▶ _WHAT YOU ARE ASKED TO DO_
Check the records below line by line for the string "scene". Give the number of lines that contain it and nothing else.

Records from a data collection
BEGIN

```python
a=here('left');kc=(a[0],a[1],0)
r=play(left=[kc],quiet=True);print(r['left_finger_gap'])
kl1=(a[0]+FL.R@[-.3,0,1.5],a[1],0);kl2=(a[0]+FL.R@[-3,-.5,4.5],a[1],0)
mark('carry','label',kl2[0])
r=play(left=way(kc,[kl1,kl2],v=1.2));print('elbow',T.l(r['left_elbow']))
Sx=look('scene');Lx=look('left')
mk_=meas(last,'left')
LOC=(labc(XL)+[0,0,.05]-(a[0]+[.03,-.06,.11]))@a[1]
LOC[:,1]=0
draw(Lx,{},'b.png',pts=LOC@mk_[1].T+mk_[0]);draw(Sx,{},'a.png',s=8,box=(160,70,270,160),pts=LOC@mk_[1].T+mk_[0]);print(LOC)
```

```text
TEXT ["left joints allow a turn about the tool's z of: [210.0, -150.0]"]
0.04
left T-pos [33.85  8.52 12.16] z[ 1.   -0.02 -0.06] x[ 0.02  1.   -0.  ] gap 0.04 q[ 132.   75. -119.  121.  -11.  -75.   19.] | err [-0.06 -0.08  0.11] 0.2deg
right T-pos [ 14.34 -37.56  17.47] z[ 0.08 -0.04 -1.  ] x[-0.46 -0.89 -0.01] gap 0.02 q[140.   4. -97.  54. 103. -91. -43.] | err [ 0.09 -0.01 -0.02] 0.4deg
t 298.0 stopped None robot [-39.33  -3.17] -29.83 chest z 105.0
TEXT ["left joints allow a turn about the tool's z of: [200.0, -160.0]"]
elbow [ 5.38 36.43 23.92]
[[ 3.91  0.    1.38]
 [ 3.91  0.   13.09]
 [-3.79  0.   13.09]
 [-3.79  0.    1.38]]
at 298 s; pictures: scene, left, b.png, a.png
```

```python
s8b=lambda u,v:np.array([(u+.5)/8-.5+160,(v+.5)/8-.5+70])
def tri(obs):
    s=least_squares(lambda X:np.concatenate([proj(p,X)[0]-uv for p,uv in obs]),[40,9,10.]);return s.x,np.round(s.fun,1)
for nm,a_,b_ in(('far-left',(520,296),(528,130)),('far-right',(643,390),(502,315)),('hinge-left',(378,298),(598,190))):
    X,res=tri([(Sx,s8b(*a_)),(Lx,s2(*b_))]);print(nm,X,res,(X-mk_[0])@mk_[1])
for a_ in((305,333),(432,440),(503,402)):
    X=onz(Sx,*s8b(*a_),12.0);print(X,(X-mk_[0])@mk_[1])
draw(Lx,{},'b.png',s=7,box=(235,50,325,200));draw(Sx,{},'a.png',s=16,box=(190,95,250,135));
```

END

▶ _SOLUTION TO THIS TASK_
2